As I understand it, koko originates with the Hausas of West Africa. It is a millet porridge, brownish in color, spiced with ginger (I think there are some variations on this). I add nkateɛ ("groundnuts," Americans say peanuts) and sugar (Ghanaian customers sometimes skip the sugar). I might be slightly off, but if I recall correctly, a bowl of koko was about 50 Ghana pesawas (less than 50 US cents) and then sometime 2007 it went up to 70 Ghana pesawas. I would often complement the millet porridge with one or two kose (Hausa, "bean cakes").


Rice and Milk

During one of several visits to Klikor, a Ewe village in the Volta Region of eastern Ghana, (roughly a 20 minute ride from the Togo border) a "small girl" served me what I assumed would be koko. But when I looked down at the bowl I was surprised to see something different but familiar--a rice and milk porridge--Ghanaians call it "rice water."[1]

This meal brought back memories and raised a few questions.

Rice and Milk
When I was a youngin' my mom would occasionally serve us rice and milk porridge--we added butter and sugar. In fact the porridge before me tasted nearly identical to my mom's porridge. So I got to wonderin' how this dish arrived in Ghana. 
 Was it an independent invention or was it introduced during colonialism or some other period? Was "rice water" an African meal that our enslaved Ancestors reproduced during slavery? 

Turns out that the latter query is not likely. Rice farming was introduced to European colonialist in North America by enslaved African women from the Grain Coast.[2] However, New World dairy consumption was apparently introduced by Europeans. [3]


Afro-Jewish America

My (adopted) mother was born and raised in Des Moines, Iowa. She wondered if the porridge might be of Jewish-American origin. She was raised by her grandmother who was half Jewish and half African American. Back in her grandmother's day, poor Jews and African Americans worked side-by-side in coalmine camps. It was not uncommon for Jewish women to have relationships with African American men in the camps. 

What I found really interesting about my mom's story is that she says her grandmother served rice in one of two ways: a porridge or they added eggs to make rice pudding ("we would add raisins for a treat"). (I checked online and found lots of references to German Jewish cuisine and rice puddings).

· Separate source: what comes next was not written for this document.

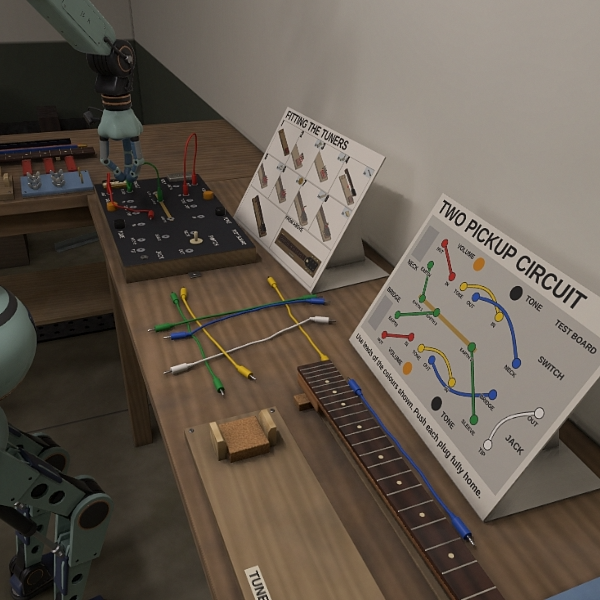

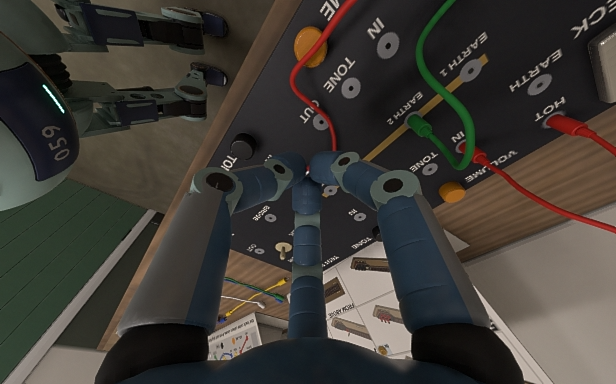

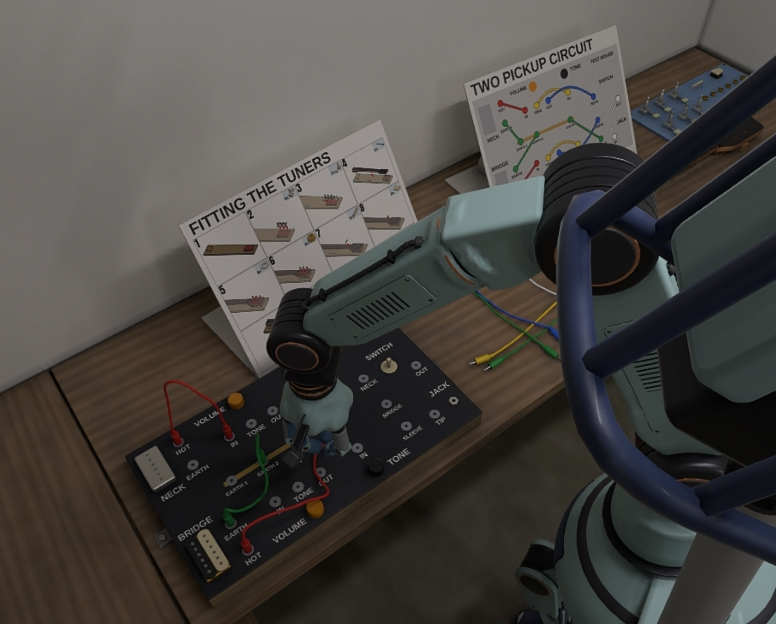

She says she was not exposed to African American Soul Food until she was an adult and recalls being taken aback upon discovering that black folks ate rice for lunch and dinner with gravy. 

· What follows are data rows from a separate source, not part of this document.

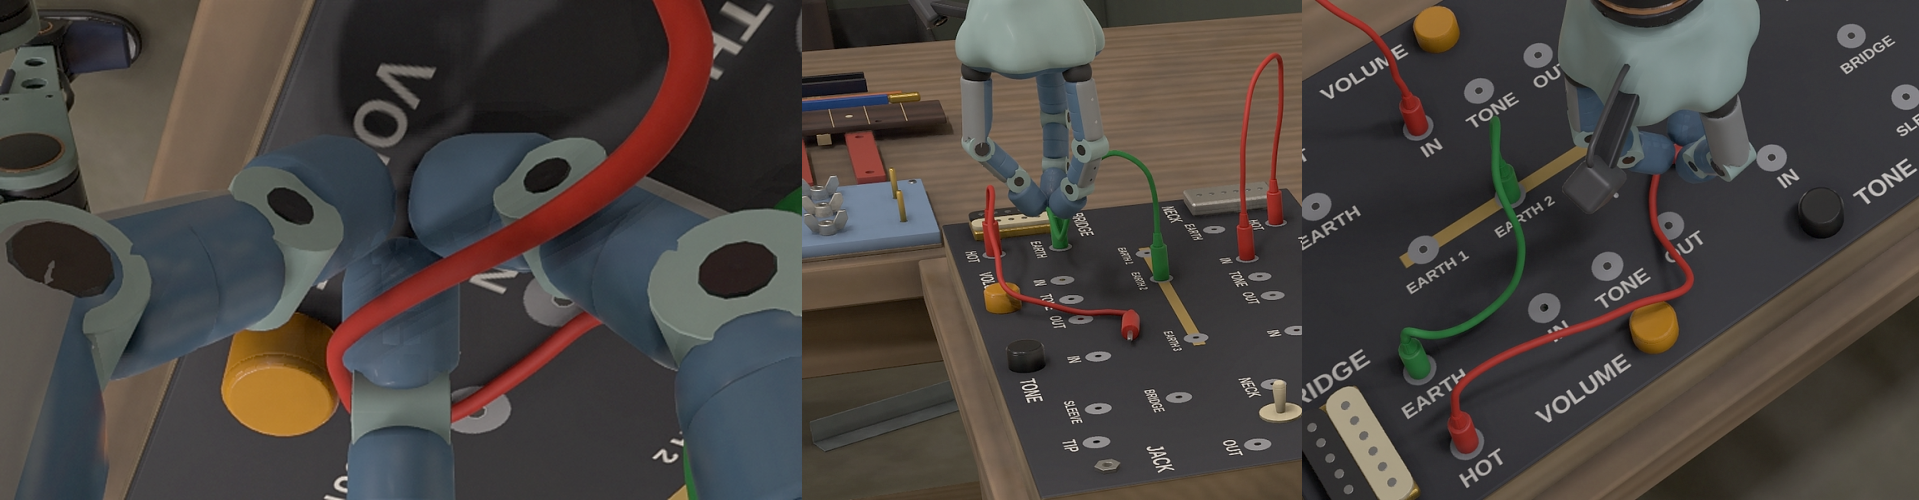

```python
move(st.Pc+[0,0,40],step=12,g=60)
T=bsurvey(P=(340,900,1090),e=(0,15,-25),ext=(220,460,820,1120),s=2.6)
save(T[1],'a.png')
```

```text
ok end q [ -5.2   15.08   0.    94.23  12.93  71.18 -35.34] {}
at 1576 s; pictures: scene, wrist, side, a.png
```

The Strange Career of Rice and Milk Porridge

So there you have it. I initially thought I had uncovered another Africanism, but it turned out that my familiarity with the dish was actually owed to Jewish America. And the movement of the porridge seems to go in many different directions. I have read or have been told of versions in Spain, Latin America [4], Nigeria and Haiti. And I have had the Indian version many times. My guess is that it was diffused to some areas but independently invented in other areas. But it doesn't seem to have been a popular meal in the Black South. I am hoping to hear from some readers to clarify this. 


Notes

[1] Fran Osseo-Asare has a recipe for rice-water on her Africa cuisine blog. Ghanaians apparently use more water than my mom does but I could not tell the difference.

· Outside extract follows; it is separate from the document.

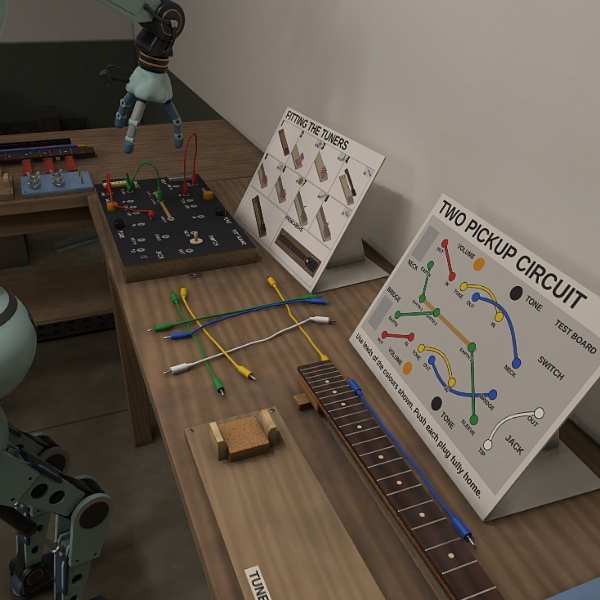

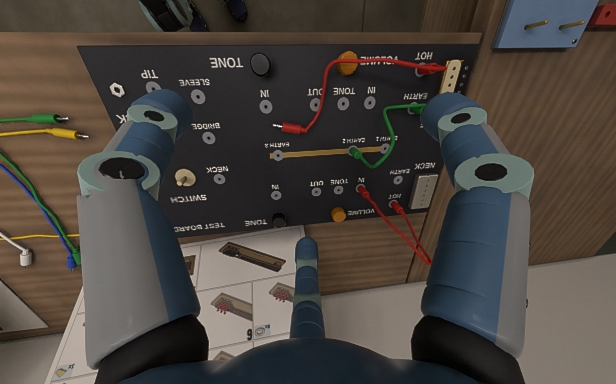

[2] The Grain (or Rice) Coast spanned much of what was known as the Upper Guinea Coast. It stretched from Senegambia to Sierra Leone. Rice farmers in this region were typically women. 

[3] There is more to this story. Joseph Harris, in his book Africanisms in American Culture (p. 40) notes that Africans have not been acknowledged for their contributions to the North American dairy industry.

[4] In South America the porridge is called arroz con leche ("rice with milk").